Eu espero que não seja chumbado. Não podemos deixar que se transforme esta situação numa moção de censura e, portanto, que não tenha a lógica daquilo que é a discussão de um orçamento. O orçamento é nós olharmos para o interesse superior do país e vermos qual é esse interesse superior neste momento. E neste momento acho que os portugueses não querem novas eleições, não compreenderiam que nós, políticos e na Assembleia da República, não encontrássemos o consenso que permitisse não termos uma terceira eleição em três anos.
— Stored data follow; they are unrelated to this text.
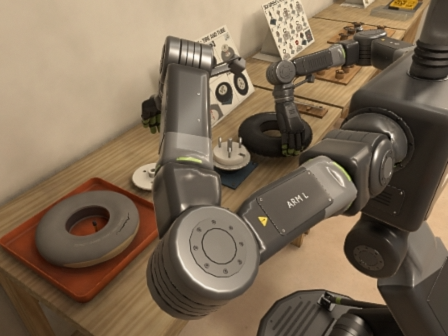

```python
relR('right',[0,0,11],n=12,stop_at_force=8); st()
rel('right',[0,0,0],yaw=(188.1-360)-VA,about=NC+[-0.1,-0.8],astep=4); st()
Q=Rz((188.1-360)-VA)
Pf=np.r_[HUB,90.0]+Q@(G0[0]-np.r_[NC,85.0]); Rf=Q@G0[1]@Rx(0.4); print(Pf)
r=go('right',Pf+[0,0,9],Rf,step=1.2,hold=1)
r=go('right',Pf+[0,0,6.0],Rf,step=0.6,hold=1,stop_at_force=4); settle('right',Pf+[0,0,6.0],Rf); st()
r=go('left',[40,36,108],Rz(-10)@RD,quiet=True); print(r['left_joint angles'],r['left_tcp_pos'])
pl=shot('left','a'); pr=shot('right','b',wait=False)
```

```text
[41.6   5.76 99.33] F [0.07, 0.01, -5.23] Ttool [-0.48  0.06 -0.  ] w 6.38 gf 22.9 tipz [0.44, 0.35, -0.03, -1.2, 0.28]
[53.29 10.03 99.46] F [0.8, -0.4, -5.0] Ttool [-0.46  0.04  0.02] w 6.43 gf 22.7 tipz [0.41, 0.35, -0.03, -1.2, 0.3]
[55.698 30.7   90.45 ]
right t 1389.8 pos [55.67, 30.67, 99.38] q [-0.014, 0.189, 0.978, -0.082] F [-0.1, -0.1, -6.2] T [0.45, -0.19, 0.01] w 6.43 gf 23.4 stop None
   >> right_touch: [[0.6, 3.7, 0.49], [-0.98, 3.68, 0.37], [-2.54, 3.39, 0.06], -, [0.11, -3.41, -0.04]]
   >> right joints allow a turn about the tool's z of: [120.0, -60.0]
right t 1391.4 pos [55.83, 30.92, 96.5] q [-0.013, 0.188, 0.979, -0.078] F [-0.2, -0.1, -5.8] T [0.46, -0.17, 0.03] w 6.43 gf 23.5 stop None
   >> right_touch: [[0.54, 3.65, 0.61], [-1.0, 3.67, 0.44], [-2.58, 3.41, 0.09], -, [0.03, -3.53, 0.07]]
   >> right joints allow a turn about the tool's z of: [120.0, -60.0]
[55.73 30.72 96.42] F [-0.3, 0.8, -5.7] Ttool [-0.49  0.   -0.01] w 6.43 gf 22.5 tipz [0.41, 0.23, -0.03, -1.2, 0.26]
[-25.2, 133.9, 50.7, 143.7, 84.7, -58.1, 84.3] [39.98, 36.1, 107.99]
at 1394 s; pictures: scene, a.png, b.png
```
Quando estamos a discutir o orçamento temos de ter em atenção o compromisso que enquanto deputados fizemos com os eleitores, que votaram para uma legislatura de quatro anos. Foi esse o compromisso, meu, mas também dos líderes partidários eleitos deputados. Quer o Luís Montenegro, quer o Pedro Nuno Santos, quer o André Ventura têm esse compromisso de mandato com o eleitorado que os elegeu para estar quatro.

Devemos fazer todos um esforço, olhar para esse compromisso dos 230 deputados com os eleitores e também não transformarmos este debate numa moção de censura que parece que não é, de todo, o desejado.

Mencionou os dois líderes dos dois maiores partidos da oposição, qual vai ceder? Porque para ser viabilizado algum deles vai ter de ceder.

O Governo está em negociações, parece-me correta a metodologia seguida. Talvez menos correto o facto de se deixar cair na praça pública o que são as intenções no que diz respeito à negociação. Uma negociação deve ser discreta, recatada. Isto não tem nada a ver com opacidade; tem a ver com querermos atingir um resultado que muitas vezes não é possível se tivermos a discussão na praça pública, porque por aí temos que satisfazer outros eleitorados.

Quem está a gerir mal esta negociação não é o Governo, na sua perspetiva, porque preferia que fossem reuniões, chamemos-lhe, discretas; é o PS que está aqui a pôr um bocadinho a areia na engrenagem?

Eu não vou fazer juízos de valor. Acho que a metodologia iniciada foi correta, depois não estou a dizer quem está a fazer bem ou mal, porque quando as coisas são, como se costuma dizer, plantadas ou plantadas na praça pública há sempre resposta e contrarresposta e creio que se distribui um pouco o mal pela aldeia, como se costuma dizer em linguagem popular. Acho que era saudável que se chegasse a um consenso, para haver consenso tem de haver cedências, várias, senão não é consenso.

Dos vários lados.

Sim. Se eu quero impor a minha vontade absoluta é evidente que não trabalho para um consenso, mas acredito que esse esforço está a ser feito.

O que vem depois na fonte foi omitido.